Trabajo práctico

Ninguno se atrevió a decir de cuál de los Karamasov se trataba. Lo suponemos. La suposición: la nuestra; era alarmante. Anticipado siempre con su típico campanazo, llegaba el muy piyo. Su posición: la de siempre, por favor, la silla roja de la derecha. Hecha siempre como en todo lupanar, de paja, de mucha paja, y de algo que aún nos cuesta dilucidar. Pero el tipo, suponemos febrilmente, el tipo con sus ademanes adulterados por el alcohol y la cal con que hizo mezcla para revoque; no dejaba nunca de agradecerle. El piyo, a esa altura del partido le chupaba la concha a la Laurita, previo gatillado de los $120 mangos previstos en los incisos pertinentes. Eso le reportaban unos minutos adicionales con su diva rota. Importaba poco si la concha de la Laurita bien podía...
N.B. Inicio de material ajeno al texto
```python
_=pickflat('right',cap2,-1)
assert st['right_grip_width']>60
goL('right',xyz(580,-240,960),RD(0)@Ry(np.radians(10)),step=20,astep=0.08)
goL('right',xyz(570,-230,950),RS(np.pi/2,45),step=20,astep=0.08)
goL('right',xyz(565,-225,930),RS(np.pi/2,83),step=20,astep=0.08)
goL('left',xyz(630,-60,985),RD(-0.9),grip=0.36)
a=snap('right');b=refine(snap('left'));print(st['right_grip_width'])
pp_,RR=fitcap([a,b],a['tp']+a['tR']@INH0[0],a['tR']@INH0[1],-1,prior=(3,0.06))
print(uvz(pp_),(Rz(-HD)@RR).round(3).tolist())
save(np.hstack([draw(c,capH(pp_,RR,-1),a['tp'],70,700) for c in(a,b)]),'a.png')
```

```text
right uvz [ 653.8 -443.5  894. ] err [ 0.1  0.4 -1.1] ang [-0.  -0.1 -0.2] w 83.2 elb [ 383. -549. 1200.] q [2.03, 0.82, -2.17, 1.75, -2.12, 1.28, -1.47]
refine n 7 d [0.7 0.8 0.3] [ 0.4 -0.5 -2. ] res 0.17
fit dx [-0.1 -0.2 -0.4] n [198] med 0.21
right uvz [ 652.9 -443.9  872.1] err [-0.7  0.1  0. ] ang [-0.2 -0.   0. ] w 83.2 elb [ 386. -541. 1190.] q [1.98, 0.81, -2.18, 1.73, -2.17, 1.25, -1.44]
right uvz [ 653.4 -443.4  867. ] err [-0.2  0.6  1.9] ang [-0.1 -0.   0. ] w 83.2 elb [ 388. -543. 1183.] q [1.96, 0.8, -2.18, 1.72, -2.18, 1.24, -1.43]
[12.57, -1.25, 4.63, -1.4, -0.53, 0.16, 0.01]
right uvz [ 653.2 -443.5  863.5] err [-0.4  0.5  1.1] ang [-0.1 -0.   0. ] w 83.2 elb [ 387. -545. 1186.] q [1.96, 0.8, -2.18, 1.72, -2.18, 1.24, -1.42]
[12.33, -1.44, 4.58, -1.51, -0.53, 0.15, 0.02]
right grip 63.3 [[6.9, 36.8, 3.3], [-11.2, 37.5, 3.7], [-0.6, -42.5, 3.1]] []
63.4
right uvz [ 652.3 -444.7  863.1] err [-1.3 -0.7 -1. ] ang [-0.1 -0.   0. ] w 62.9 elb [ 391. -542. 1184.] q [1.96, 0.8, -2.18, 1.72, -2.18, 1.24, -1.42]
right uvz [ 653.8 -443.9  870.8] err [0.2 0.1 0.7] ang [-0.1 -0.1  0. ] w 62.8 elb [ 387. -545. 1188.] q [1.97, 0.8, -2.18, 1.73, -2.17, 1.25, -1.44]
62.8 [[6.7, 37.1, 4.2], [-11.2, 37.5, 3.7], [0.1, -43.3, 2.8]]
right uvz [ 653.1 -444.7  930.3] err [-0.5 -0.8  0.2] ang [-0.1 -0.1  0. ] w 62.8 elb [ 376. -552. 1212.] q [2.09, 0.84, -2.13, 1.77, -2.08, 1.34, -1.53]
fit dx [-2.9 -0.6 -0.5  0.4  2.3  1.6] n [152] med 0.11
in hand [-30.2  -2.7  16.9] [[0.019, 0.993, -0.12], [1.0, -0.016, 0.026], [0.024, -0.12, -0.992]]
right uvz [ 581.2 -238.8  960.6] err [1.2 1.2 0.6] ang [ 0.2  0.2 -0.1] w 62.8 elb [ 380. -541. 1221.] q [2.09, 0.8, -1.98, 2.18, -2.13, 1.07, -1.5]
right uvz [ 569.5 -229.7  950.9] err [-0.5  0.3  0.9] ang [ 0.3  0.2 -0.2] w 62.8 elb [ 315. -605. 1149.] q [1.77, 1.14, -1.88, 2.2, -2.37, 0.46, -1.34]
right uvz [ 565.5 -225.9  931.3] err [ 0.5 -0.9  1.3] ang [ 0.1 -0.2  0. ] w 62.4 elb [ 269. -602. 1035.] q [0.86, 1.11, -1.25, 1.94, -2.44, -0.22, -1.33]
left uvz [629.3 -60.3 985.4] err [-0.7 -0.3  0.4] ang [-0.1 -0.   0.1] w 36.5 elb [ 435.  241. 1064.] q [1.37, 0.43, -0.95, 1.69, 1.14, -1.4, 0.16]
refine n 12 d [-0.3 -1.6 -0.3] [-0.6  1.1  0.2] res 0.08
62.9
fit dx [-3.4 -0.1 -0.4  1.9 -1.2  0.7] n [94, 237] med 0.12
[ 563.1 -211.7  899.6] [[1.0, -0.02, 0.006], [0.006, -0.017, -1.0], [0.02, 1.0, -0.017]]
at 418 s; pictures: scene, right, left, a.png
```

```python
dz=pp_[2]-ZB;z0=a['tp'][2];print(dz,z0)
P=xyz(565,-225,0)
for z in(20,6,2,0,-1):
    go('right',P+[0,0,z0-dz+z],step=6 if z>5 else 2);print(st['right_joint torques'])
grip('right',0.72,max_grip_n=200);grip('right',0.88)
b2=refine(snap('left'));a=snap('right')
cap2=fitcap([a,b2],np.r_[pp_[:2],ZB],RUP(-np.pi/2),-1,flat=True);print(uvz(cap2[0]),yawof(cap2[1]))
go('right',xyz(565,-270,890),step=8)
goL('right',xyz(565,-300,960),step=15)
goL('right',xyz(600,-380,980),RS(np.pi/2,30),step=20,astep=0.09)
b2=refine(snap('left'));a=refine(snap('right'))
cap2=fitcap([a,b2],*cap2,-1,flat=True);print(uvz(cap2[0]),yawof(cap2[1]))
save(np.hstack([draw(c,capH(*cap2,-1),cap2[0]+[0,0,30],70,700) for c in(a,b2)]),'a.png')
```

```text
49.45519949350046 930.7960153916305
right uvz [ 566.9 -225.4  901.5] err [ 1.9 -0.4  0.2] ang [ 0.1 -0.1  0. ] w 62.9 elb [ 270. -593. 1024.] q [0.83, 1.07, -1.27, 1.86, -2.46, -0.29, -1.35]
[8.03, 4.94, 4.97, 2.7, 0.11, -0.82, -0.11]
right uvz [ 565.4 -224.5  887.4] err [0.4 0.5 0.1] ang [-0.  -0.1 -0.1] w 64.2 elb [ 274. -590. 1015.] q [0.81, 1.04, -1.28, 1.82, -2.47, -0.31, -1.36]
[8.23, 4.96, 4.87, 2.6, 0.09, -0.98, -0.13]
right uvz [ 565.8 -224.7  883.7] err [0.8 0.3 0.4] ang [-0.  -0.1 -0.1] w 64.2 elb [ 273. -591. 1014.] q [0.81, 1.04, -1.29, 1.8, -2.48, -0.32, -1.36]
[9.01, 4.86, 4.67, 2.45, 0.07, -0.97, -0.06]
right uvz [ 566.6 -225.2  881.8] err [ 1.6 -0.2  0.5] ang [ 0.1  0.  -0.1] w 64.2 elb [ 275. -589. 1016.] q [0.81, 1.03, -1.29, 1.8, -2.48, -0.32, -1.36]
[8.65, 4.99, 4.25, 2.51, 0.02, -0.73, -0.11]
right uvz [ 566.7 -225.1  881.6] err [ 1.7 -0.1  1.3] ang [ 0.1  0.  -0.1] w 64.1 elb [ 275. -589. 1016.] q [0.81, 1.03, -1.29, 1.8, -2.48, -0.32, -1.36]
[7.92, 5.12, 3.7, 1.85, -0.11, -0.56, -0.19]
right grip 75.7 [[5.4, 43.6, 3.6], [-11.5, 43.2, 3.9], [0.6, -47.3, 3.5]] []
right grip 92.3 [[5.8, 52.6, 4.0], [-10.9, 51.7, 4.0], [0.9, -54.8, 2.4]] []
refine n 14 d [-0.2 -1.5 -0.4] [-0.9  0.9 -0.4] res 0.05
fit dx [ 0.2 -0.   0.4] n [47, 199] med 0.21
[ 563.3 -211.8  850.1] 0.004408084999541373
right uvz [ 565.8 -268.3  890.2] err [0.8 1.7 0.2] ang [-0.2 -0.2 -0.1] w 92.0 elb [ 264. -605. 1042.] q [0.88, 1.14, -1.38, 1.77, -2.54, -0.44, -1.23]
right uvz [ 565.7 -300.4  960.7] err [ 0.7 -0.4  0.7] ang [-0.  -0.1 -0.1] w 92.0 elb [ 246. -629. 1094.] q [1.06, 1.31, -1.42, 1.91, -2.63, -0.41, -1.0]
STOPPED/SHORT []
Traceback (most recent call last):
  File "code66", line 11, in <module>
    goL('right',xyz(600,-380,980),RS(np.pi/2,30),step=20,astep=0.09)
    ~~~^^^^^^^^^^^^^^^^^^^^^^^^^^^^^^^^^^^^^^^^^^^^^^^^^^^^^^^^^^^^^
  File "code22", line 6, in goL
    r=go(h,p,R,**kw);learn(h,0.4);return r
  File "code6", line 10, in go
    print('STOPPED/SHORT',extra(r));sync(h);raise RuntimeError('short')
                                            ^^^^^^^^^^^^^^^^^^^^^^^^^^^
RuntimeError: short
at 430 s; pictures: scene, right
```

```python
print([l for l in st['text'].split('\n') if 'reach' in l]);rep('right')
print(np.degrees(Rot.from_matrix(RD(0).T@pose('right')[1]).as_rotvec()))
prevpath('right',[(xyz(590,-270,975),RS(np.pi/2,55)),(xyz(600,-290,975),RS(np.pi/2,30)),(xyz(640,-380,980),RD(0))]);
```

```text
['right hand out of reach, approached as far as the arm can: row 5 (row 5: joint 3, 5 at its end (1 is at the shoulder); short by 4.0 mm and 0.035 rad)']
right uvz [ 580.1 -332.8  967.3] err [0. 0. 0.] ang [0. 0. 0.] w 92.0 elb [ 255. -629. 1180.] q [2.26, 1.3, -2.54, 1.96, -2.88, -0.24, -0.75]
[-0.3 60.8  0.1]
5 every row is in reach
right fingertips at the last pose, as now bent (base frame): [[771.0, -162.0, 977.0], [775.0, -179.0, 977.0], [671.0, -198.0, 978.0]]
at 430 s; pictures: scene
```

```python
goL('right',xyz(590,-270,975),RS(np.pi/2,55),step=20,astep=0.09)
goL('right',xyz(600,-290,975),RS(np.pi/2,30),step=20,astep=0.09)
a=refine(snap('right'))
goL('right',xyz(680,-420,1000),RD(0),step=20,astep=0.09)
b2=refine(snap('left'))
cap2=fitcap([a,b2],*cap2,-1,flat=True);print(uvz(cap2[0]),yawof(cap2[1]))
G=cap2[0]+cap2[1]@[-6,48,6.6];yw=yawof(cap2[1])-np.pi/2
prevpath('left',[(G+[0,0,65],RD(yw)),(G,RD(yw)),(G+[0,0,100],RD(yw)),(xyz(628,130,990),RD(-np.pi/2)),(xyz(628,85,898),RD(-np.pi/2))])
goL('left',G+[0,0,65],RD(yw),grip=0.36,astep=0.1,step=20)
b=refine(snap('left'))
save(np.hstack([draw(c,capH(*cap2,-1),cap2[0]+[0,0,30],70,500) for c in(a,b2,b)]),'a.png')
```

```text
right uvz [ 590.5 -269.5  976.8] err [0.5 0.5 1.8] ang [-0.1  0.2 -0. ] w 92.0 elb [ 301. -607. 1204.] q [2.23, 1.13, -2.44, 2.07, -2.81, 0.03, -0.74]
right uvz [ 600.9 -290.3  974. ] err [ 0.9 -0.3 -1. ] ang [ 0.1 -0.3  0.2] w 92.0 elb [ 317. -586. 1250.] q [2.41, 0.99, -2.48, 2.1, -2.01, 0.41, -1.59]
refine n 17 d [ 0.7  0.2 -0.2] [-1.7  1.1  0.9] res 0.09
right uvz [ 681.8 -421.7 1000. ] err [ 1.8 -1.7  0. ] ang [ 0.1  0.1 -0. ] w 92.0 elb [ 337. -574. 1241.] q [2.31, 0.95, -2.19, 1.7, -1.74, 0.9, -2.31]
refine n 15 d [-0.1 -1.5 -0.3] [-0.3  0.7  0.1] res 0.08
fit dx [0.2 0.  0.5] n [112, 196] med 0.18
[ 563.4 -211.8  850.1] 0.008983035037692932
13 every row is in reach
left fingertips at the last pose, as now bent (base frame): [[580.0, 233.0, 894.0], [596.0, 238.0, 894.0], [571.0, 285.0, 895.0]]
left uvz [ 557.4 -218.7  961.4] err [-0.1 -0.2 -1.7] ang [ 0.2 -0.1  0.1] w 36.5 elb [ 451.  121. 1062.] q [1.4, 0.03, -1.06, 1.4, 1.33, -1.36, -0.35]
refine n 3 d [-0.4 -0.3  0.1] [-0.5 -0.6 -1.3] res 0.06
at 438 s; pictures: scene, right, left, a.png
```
En fin, el piyo le hablaba de amor, de fugarse vaya a saber de qué fantasma con la boca llena de estertores que emigraban de esa concha excepcional. La Laurita, bien entendida en estos asuntos del corazón hinchado, le propuso una única salida-de paso recordaba su despertar amoroso con la verga de su padrastro a mano una mañana como pocas ella puede recordar; ese mismo día emprendía su infatigable afán por protituirse sinónimo de odiarse por ser mujer y apetecible a los quince. El tipo no tuvo otra que aceptar, el tiempo para él sabía.

En definitiva, un pelotudo olímpico, metía la geta prácticamente en el pingo de todos los borrachos (su deposición según versan las malas lenguas, fue siempre ésta, no, no, esta: pocos pueden garpar lo que yo garpo, giles). O sea, para el piyo, era cuestión de números más, números menos. La Laurita, risa de por medio, se torcía de placer con la lengua del tipo que le pagaba para chuparle la concha. Habían quedado atrás-de la noche-los borrachos que se duermen antes de ponerla o que se van al toque; no, con este tipo todo era puro pla/ser: y una verdadera diva no puede retirarse sin un esclavo de este calibre a su merced. Digamos la verdad, la Laurita se babeaba cuando veía llegar al piyo, pero sabía esperar, era especialista en el arte de amasar jugos y carne. Pero esta vez amasaría sus propios jugos y sus propias carnes. Y dejando transcurrir el tiempo-la noche-la Laurita comenzó a preguntarse, y ya sabemos qué pasa cuando una mujer como la Laurita se pregunta ¿Acaso este tipo nunca la va a hundir? Se interrogaba. No se lo voy a permitir, se respondió tan veloz que le corrió la geta al piyo del trabajo práctico para que le respondiera.

-si no me la metés y la sacás lentamente como lo hacía mi padrastro, no vas a ver nunca más esta concha hermosa que tanto te gusta.

-pero...pero

El piyo ensayó una queja pero cerró el pico y comenzó a percibir un olor rancio del que se suele percibir en etapas avanzadas de la descomposición de cualquier cosa ¿Acaso la lengua no es el opio de los pueblos? Tal vez, la lengua ha perdido su sentido afrodisíaco ¿quién osaría renunciar a una lengua amorosa? Me pregunto ahora mientras escribo. La literatura que consulté no habla de esas encrucijadas de la noche y los lupanares. Al Martín Fiero, manual al que suelo recurrir cuando me desoriento, se le escapó un consejo para esas impericias de los hombres enamorados. La negligencia marcha a paso firme o somos nosotros los que nos obstinamos en pretender que todo fue un error.